Após rodadas adicionais de experimentos e análises, os cientistas identificaram um fragmento promissor chamado F1. Esse fragmento serviu de base para a geração de novos compostos por dois algoritmos de IA generativa:
- CReM (Chemically Reasonable Mutations): parte de uma molécula com F1 e cria variantes adicionando, trocando ou removendo átomos e grupos químicos.
- F-VAE (Fragment-based Variational Autoencoder): constrói moléculas completas a partir de um fragmento, aprendendo padrões de modificação com base em um treinamento prévio em mais de 1 milhão de moléculas do banco ChEMBL.
Os dois métodos geraram cerca de 7 milhões de candidatos contendo F1. Após triagem computacional, restaram cerca de 1.000 compostos, dos quais 80 foram selecionados para síntese química. Apenas dois puderam ser sintetizados, e um deles — NG1 — mostrou-se altamente eficaz contra N. gonorrhoeae em testes laboratoriais e em modelo de infecção resistente a medicamentos em camundongos.
Experimentos adicionais revelaram que NG1 interage com a proteína LptA, um alvo inédito envolvido na síntese da membrana externa bacteriana. O composto parece matar as células ao interromper esse processo.
Design sem restrições
Na segunda abordagem, os pesquisadores deixaram a IA criar moléculas livremente, mirando agora a bactéria Gram-positiva S. aureus.
Novamente, usaram CReM e VAE para gerar moléculas, mas desta vez sem restrições, apenas respeitando regras químicas básicas de ligação atômica. Os modelos produziram mais de 29 milhões de compostos, filtrados com os mesmos critérios anteriores, mas ajustados para S. aureus. O processo reduziu o conjunto para cerca de 90 compostos.

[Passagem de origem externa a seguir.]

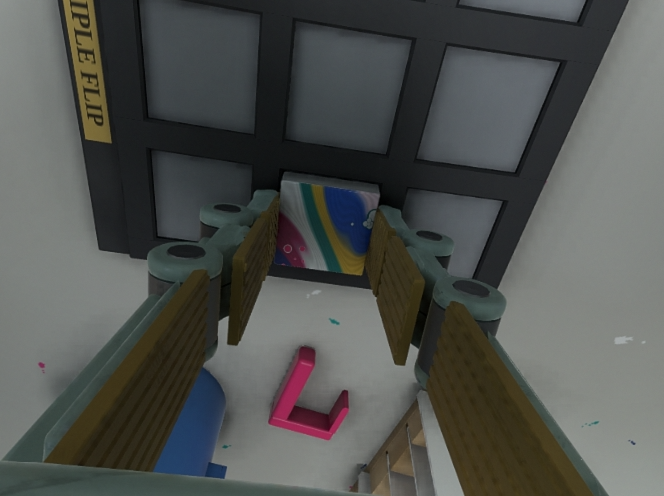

Desses, 22 puderam ser sintetizados e testados, e seis apresentaram forte atividade antibacteriana contra cepas multirresistentes de S. aureus em laboratório. O melhor candidato — DN1 — conseguiu eliminar uma infecção de pele por MRSA em camundongos. Esses compostos também parecem atacar as membranas celulares bacterianas, mas de forma mais ampla, não restrita a uma única proteína.
A Phare Bio, organização sem fins lucrativos que também integra o Antibiotics-AI Project, está agora trabalhando na modificação de NG1 e DN1 para torná-los aptos a testes adicionais.

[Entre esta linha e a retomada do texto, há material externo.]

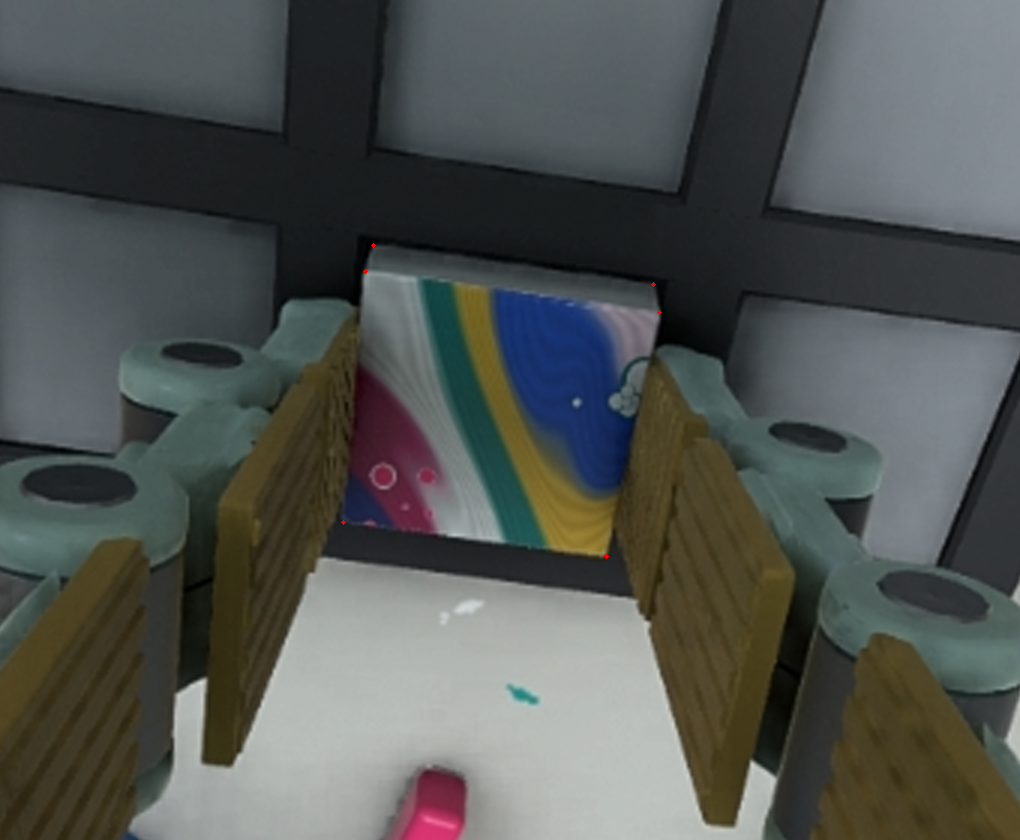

“Em colaboração com a Phare Bio, estamos explorando análogos e avançando os melhores candidatos em nível pré-clínico, por meio de química medicinal”, diz Collins. “Também estamos entusiasmados em aplicar as plataformas desenvolvidas pela Aarti e pela equipe a outros patógenos bacterianos de interesse, como Mycobacterium tuberculosis e Pseudomonas aeruginosa.”
A pesquisa recebeu financiamento parcial da Agência de Redução de Ameaças de Defesa dos EUA, dos Institutos Nacionais de Saúde, do Audacious Project, do Flu Lab, da Sea Grape Foundation, de Rosamund Zander e Hansjörg Wyss pela Wyss Foundation, além de um doador anônimo.
Reproduzido com permissão do MIT News.